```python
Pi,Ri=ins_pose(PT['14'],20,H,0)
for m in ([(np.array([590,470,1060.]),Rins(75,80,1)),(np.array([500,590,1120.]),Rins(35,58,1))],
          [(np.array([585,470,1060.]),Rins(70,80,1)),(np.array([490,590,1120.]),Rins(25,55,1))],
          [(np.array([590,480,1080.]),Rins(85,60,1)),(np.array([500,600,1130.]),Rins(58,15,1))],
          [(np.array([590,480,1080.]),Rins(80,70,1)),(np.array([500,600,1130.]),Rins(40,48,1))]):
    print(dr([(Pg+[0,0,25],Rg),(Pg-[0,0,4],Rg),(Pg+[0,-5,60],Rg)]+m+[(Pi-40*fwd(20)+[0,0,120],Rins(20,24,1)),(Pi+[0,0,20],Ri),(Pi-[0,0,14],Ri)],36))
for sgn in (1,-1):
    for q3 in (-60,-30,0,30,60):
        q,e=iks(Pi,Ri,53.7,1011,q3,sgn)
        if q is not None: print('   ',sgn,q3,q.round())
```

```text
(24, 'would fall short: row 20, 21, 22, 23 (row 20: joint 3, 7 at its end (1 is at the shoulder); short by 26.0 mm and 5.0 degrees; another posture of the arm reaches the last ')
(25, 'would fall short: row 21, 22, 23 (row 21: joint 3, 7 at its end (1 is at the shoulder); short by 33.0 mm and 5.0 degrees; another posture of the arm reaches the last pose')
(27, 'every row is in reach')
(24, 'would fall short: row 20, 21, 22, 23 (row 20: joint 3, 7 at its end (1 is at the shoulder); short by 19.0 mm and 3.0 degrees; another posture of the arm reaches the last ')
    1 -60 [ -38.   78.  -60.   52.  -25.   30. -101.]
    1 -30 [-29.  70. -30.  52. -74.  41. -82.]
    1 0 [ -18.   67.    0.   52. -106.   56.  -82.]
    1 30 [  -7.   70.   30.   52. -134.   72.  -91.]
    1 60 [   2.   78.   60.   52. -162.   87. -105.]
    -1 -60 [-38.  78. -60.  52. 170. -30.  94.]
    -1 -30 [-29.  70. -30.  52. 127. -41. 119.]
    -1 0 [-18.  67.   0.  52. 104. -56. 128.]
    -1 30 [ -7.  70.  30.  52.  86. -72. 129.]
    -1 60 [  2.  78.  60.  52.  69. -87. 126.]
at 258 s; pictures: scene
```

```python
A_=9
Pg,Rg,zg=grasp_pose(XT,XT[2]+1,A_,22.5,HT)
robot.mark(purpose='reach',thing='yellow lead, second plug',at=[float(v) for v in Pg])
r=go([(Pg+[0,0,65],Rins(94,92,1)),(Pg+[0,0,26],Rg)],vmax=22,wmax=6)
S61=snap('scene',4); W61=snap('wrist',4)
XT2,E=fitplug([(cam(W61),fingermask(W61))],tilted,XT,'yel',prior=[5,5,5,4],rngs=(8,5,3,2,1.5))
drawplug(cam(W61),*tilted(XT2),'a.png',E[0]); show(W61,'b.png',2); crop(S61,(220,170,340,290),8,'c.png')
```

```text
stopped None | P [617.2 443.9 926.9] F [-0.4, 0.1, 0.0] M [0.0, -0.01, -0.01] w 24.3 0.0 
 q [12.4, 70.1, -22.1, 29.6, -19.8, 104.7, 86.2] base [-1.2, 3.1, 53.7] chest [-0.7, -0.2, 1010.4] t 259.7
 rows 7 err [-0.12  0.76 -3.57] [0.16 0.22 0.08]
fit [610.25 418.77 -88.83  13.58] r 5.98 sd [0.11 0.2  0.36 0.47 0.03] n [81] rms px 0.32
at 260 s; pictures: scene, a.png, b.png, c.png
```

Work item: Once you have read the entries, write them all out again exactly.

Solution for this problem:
```python
Pi,Ri=ins_pose(PT['14'],20,H,0)
for m in ([(np.array([590,470,1060.]),Rins(75,80,1)),(np.array([500,590,1120.]),Rins(35,58,1))],
          [(np.array([585,470,1060.]),Rins(70,80,1)),(np.array([490,590,1120.]),Rins(25,55,1))],
          [(np.array([590,480,1080.]),Rins(85,60,1)),(np.array([500,600,1130.]),Rins(58,15,1))],
          [(np.array([590,480,1080.]),Rins(80,70,1)),(np.array([500,600,1130.]),Rins(40,48,1))]):
    print(dr([(Pg+[0,0,25],Rg),(Pg-[0,0,4],Rg),(Pg+[0,-5,60],Rg)]+m+[(Pi-40*fwd(20)+[0,0,120],Rins(20,24,1)),(Pi+[0,0,20],Ri),(Pi-[0,0,14],Ri)],36))
for sgn in (1,-1):
    for q3 in (-60,-30,0,30,60):
        q,e=iks(Pi,Ri,53.7,1011,q3,sgn)
        if q is not None: print('   ',sgn,q3,q.round())
```

```text
(24, 'would fall short: row 20, 21, 22, 23 (row 20: joint 3, 7 at its end (1 is at the shoulder); short by 26.0 mm and 5.0 degrees; another posture of the arm reaches the last ')
(25, 'would fall short: row 21, 22, 23 (row 21: joint 3, 7 at its end (1 is at the shoulder); short by 33.0 mm and 5.0 degrees; another posture of the arm reaches the last pose')
(27, 'every row is in reach')
(24, 'would fall short: row 20, 21, 22, 23 (row 20: joint 3, 7 at its end (1 is at the shoulder); short by 19.0 mm and 3.0 degrees; another posture of the arm reaches the last ')
    1 -60 [ -38.   78.  -60.   52.  -25.   30. -101.]
    1 -30 [-29.  70. -30.  52. -74.  41. -82.]
    1 0 [ -18.   67.    0.   52. -106.   56.  -82.]
    1 30 [  -7.   70.   30.   52. -134.   72.  -91.]
    1 60 [   2.   78.   60.   52. -162.   87. -105.]
    -1 -60 [-38.  78. -60.  52. 170. -30.  94.]
    -1 -30 [-29.  70. -30.  52. 127. -41. 119.]
    -1 0 [-18.  67.   0.  52. 104. -56. 128.]
    -1 30 [ -7.  70.  30.  52.  86. -72. 129.]
    -1 60 [  2.  78.  60.  52.  69. -87. 126.]
at 258 s; pictures: scene
```

```python
A_=9
Pg,Rg,zg=grasp_pose(XT,XT[2]+1,A_,22.5,HT)
robot.mark(purpose='reach',thing='yellow lead, second plug',at=[float(v) for v in Pg])
r=go([(Pg+[0,0,65],Rins(94,92,1)),(Pg+[0,0,26],Rg)],vmax=22,wmax=6)
S61=snap('scene',4); W61=snap('wrist',4)
XT2,E=fitplug([(cam(W61),fingermask(W61))],tilted,XT,'yel',prior=[5,5,5,4],rngs=(8,5,3,2,1.5))
drawplug(cam(W61),*tilted(XT2),'a.png',E[0]); show(W61,'b.png',2); crop(S61,(220,170,340,290),8,'c.png')
```

```text
stopped None | P [617.2 443.9 926.9] F [-0.4, 0.1, 0.0] M [0.0, -0.01, -0.01] w 24.3 0.0 
 q [12.4, 70.1, -22.1, 29.6, -19.8, 104.7, 86.2] base [-1.2, 3.1, 53.7] chest [-0.7, -0.2, 1010.4] t 259.7
 rows 7 err [-0.12  0.76 -3.57] [0.16 0.22 0.08]
fit [610.25 418.77 -88.83  13.58] r 5.98 sd [0.11 0.2  0.36 0.47 0.03] n [81] rms px 0.32
at 260 s; pictures: scene, a.png, b.png, c.png
```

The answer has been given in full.